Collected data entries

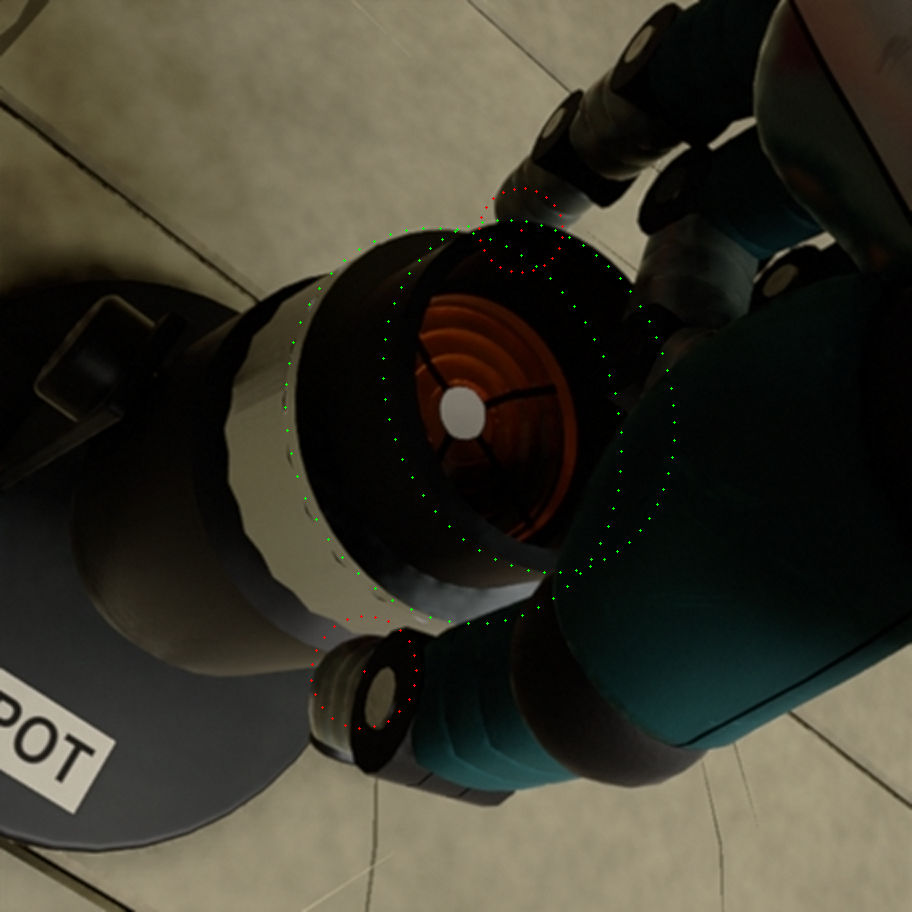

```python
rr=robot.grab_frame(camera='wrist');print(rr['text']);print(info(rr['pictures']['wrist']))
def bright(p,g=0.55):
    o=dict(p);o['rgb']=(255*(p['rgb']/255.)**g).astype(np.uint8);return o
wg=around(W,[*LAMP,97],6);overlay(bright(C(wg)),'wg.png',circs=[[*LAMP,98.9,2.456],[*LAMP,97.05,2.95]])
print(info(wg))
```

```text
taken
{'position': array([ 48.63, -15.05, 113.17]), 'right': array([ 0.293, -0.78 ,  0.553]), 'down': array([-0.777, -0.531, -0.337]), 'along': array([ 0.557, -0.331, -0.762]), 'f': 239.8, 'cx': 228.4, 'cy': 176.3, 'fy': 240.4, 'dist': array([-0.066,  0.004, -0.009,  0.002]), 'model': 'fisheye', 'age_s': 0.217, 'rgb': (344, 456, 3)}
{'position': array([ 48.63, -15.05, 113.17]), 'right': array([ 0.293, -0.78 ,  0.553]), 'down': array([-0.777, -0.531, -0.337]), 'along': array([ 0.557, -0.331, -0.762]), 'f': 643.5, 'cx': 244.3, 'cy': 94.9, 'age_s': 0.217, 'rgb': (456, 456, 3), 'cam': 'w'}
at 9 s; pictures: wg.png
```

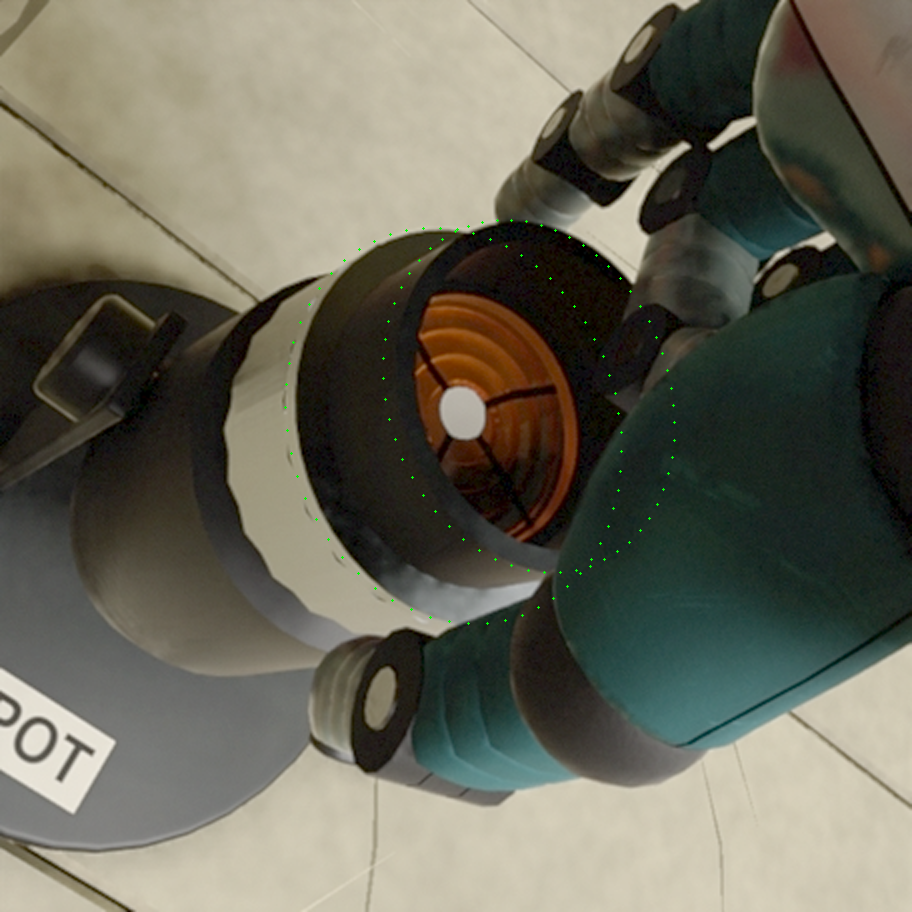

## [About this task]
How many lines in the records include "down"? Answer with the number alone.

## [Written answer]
2